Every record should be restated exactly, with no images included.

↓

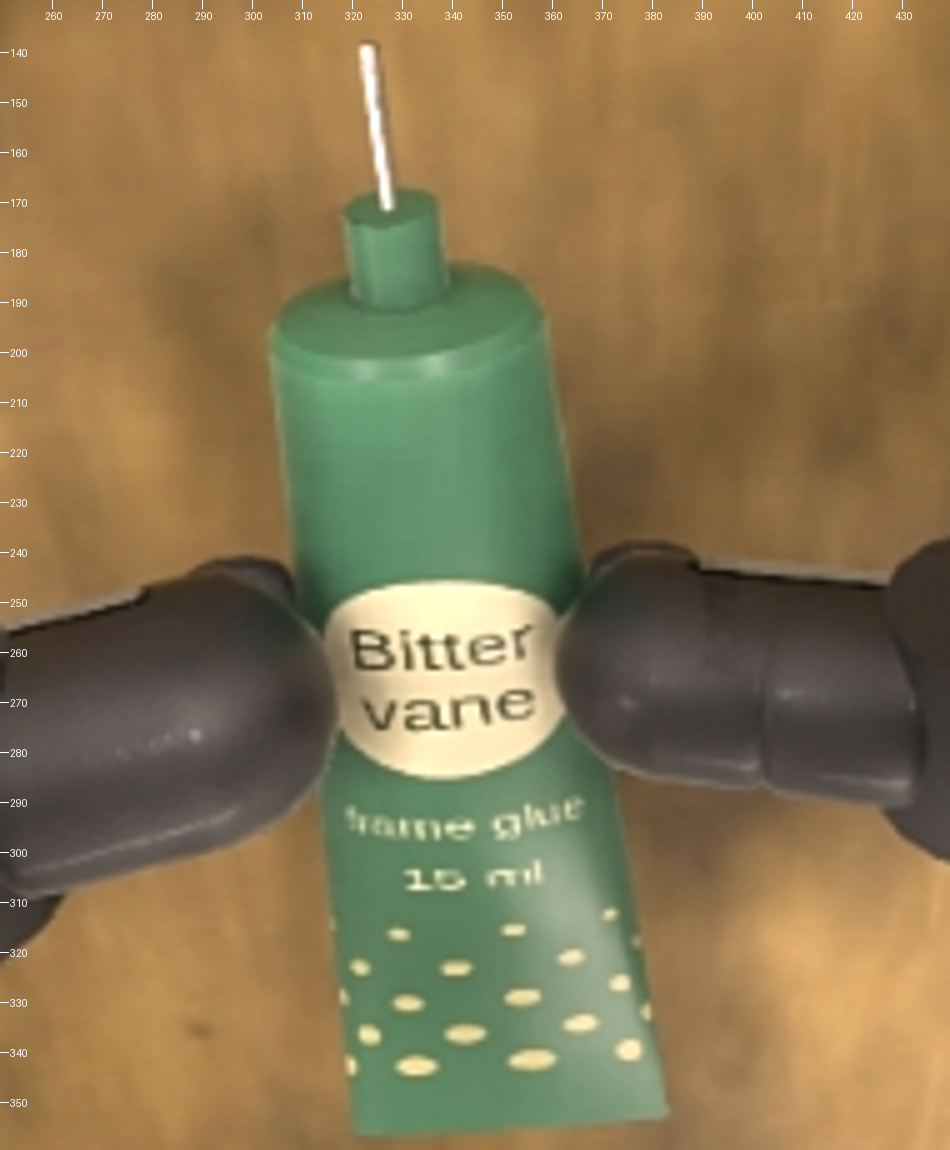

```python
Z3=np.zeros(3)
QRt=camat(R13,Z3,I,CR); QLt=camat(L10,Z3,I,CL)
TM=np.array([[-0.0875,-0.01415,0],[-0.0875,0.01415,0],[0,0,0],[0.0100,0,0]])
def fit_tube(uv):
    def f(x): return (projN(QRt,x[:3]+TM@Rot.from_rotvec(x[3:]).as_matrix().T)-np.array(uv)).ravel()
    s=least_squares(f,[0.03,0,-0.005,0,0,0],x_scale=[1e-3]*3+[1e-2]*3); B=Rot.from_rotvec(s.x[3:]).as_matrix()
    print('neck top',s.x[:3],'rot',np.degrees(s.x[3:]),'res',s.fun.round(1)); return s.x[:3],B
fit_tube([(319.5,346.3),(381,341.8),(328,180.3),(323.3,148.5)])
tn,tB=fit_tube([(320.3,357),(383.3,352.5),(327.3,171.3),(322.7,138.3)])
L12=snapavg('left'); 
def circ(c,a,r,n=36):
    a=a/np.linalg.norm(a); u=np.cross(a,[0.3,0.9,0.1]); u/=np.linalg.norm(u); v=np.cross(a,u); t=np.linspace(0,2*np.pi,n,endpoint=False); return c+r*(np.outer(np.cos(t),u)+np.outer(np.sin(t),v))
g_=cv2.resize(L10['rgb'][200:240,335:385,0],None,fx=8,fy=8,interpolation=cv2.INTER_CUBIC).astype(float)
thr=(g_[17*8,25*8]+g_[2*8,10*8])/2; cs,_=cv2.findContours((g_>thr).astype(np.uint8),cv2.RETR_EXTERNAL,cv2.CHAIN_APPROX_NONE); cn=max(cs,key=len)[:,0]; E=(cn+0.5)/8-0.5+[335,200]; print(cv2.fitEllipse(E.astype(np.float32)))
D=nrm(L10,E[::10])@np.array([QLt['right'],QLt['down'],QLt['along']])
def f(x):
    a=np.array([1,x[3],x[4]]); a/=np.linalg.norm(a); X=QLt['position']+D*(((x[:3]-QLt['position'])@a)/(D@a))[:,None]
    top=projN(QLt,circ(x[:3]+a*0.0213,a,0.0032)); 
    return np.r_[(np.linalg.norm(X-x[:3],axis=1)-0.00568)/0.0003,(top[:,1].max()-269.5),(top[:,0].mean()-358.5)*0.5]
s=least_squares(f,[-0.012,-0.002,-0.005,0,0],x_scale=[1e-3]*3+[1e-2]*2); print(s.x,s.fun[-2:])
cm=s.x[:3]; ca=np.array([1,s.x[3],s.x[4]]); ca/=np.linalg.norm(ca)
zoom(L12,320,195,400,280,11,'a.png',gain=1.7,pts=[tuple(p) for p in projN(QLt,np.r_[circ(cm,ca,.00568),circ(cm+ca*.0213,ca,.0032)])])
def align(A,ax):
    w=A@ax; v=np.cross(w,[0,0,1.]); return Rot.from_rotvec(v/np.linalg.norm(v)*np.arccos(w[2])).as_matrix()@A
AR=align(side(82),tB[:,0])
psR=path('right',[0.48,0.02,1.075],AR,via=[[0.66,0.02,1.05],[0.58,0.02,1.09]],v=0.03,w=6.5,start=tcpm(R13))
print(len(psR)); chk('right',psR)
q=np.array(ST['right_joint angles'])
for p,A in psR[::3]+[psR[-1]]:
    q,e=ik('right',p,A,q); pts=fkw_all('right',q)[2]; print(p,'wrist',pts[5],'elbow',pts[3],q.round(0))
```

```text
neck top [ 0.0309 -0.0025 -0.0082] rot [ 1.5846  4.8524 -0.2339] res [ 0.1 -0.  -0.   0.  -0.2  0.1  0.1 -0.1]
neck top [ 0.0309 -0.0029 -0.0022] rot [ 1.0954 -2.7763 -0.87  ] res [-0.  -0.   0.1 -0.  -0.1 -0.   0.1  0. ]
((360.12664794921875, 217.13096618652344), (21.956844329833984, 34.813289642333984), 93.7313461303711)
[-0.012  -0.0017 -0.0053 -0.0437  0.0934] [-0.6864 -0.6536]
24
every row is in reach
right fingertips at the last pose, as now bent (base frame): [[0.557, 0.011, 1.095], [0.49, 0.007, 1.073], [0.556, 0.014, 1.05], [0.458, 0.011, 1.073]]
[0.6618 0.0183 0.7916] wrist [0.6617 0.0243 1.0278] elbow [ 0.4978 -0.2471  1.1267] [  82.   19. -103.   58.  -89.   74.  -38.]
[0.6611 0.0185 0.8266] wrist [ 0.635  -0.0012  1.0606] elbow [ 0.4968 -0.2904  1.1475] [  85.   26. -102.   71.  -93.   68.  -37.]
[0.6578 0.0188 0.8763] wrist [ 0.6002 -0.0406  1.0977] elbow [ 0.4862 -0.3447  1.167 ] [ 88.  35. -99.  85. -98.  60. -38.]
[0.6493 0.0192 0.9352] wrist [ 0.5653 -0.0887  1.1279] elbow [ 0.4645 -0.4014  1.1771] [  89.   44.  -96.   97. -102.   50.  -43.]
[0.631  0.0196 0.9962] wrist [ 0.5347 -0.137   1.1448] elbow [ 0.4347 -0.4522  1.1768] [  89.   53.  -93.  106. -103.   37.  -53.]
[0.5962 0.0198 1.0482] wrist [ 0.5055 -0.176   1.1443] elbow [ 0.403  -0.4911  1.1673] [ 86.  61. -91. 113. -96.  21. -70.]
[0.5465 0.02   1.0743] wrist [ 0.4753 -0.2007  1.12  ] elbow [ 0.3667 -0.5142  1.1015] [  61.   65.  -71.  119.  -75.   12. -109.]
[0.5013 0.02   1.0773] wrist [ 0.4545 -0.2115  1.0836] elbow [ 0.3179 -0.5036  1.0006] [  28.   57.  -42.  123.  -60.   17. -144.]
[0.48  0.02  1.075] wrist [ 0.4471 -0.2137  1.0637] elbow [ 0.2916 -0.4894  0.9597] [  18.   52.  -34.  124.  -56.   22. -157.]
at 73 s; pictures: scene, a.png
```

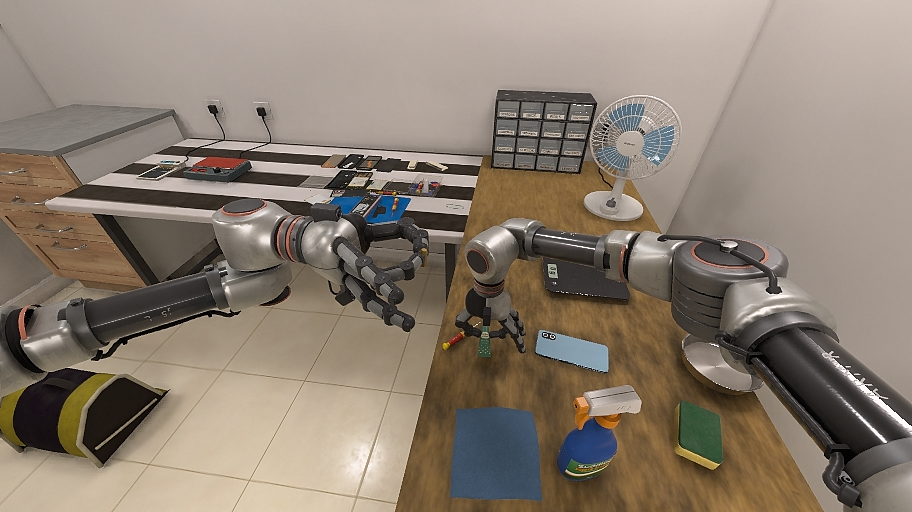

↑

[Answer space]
```python
Z3=np.zeros(3)
QRt=camat(R13,Z3,I,CR); QLt=camat(L10,Z3,I,CL)
TM=np.array([[-0.0875,-0.01415,0],[-0.0875,0.01415,0],[0,0,0],[0.0100,0,0]])
def fit_tube(uv):
    def f(x): return (projN(QRt,x[:3]+TM@Rot.from_rotvec(x[3:]).as_matrix().T)-np.array(uv)).ravel()
    s=least_squares(f,[0.03,0,-0.005,0,0,0],x_scale=[1e-3]*3+[1e-2]*3); B=Rot.from_rotvec(s.x[3:]).as_matrix()
    print('neck top',s.x[:3],'rot',np.degrees(s.x[3:]),'res',s.fun.round(1)); return s.x[:3],B
fit_tube([(319.5,346.3),(381,341.8),(328,180.3),(323.3,148.5)])
tn,tB=fit_tube([(320.3,357),(383.3,352.5),(327.3,171.3),(322.7,138.3)])
L12=snapavg('left'); 
def circ(c,a,r,n=36):
    a=a/np.linalg.norm(a); u=np.cross(a,[0.3,0.9,0.1]); u/=np.linalg.norm(u); v=np.cross(a,u); t=np.linspace(0,2*np.pi,n,endpoint=False); return c+r*(np.outer(np.cos(t),u)+np.outer(np.sin(t),v))
g_=cv2.resize(L10['rgb'][200:240,335:385,0],None,fx=8,fy=8,interpolation=cv2.INTER_CUBIC).astype(float)
thr=(g_[17*8,25*8]+g_[2*8,10*8])/2; cs,_=cv2.findContours((g_>thr).astype(np.uint8),cv2.RETR_EXTERNAL,cv2.CHAIN_APPROX_NONE); cn=max(cs,key=len)[:,0]; E=(cn+0.5)/8-0.5+[335,200]; print(cv2.fitEllipse(E.astype(np.float32)))
D=nrm(L10,E[::10])@np.array([QLt['right'],QLt['down'],QLt['along']])
def f(x):
    a=np.array([1,x[3],x[4]]); a/=np.linalg.norm(a); X=QLt['position']+D*(((x[:3]-QLt['position'])@a)/(D@a))[:,None]
    top=projN(QLt,circ(x[:3]+a*0.0213,a,0.0032)); 
    return np.r_[(np.linalg.norm(X-x[:3],axis=1)-0.00568)/0.0003,(top[:,1].max()-269.5),(top[:,0].mean()-358.5)*0.5]
s=least_squares(f,[-0.012,-0.002,-0.005,0,0],x_scale=[1e-3]*3+[1e-2]*2); print(s.x,s.fun[-2:])
cm=s.x[:3]; ca=np.array([1,s.x[3],s.x[4]]); ca/=np.linalg.norm(ca)
zoom(L12,320,195,400,280,11,'a.png',gain=1.7,pts=[tuple(p) for p in projN(QLt,np.r_[circ(cm,ca,.00568),circ(cm+ca*.0213,ca,.0032)])])
def align(A,ax):
    w=A@ax; v=np.cross(w,[0,0,1.]); return Rot.from_rotvec(v/np.linalg.norm(v)*np.arccos(w[2])).as_matrix()@A
AR=align(side(82),tB[:,0])
psR=path('right',[0.48,0.02,1.075],AR,via=[[0.66,0.02,1.05],[0.58,0.02,1.09]],v=0.03,w=6.5,start=tcpm(R13))
print(len(psR)); chk('right',psR)
q=np.array(ST['right_joint angles'])
for p,A in psR[::3]+[psR[-1]]:
    q,e=ik('right',p,A,q); pts=fkw_all('right',q)[2]; print(p,'wrist',pts[5],'elbow',pts[3],q.round(0))
```

```text
neck top [ 0.0309 -0.0025 -0.0082] rot [ 1.5846  4.8524 -0.2339] res [ 0.1 -0.  -0.   0.  -0.2  0.1  0.1 -0.1]
neck top [ 0.0309 -0.0029 -0.0022] rot [ 1.0954 -2.7763 -0.87  ] res [-0.  -0.   0.1 -0.  -0.1 -0.   0.1  0. ]
((360.12664794921875, 217.13096618652344), (21.956844329833984, 34.813289642333984), 93.7313461303711)
[-0.012  -0.0017 -0.0053 -0.0437  0.0934] [-0.6864 -0.6536]
24
every row is in reach
right fingertips at the last pose, as now bent (base frame): [[0.557, 0.011, 1.095], [0.49, 0.007, 1.073], [0.556, 0.014, 1.05], [0.458, 0.011, 1.073]]
[0.6618 0.0183 0.7916] wrist [0.6617 0.0243 1.0278] elbow [ 0.4978 -0.2471  1.1267] [  82.   19. -103.   58.  -89.   74.  -38.]
[0.6611 0.0185 0.8266] wrist [ 0.635  -0.0012  1.0606] elbow [ 0.4968 -0.2904  1.1475] [  85.   26. -102.   71.  -93.   68.  -37.]
[0.6578 0.0188 0.8763] wrist [ 0.6002 -0.0406  1.0977] elbow [ 0.4862 -0.3447  1.167 ] [ 88.  35. -99.  85. -98.  60. -38.]
[0.6493 0.0192 0.9352] wrist [ 0.5653 -0.0887  1.1279] elbow [ 0.4645 -0.4014  1.1771] [  89.   44.  -96.   97. -102.   50.  -43.]
[0.631  0.0196 0.9962] wrist [ 0.5347 -0.137   1.1448] elbow [ 0.4347 -0.4522  1.1768] [  89.   53.  -93.  106. -103.   37.  -53.]
[0.5962 0.0198 1.0482] wrist [ 0.5055 -0.176   1.1443] elbow [ 0.403  -0.4911  1.1673] [ 86.  61. -91. 113. -96.  21. -70.]
[0.5465 0.02   1.0743] wrist [ 0.4753 -0.2007  1.12  ] elbow [ 0.3667 -0.5142  1.1015] [  61.   65.  -71.  119.  -75.   12. -109.]
[0.5013 0.02   1.0773] wrist [ 0.4545 -0.2115  1.0836] elbow [ 0.3179 -0.5036  1.0006] [  28.   57.  -42.  123.  -60.   17. -144.]
[0.48  0.02  1.075] wrist [ 0.4471 -0.2137  1.0637] elbow [ 0.2916 -0.4894  0.9597] [  18.   52.  -34.  124.  -56.   22. -157.]
at 73 s; pictures: scene, a.png
```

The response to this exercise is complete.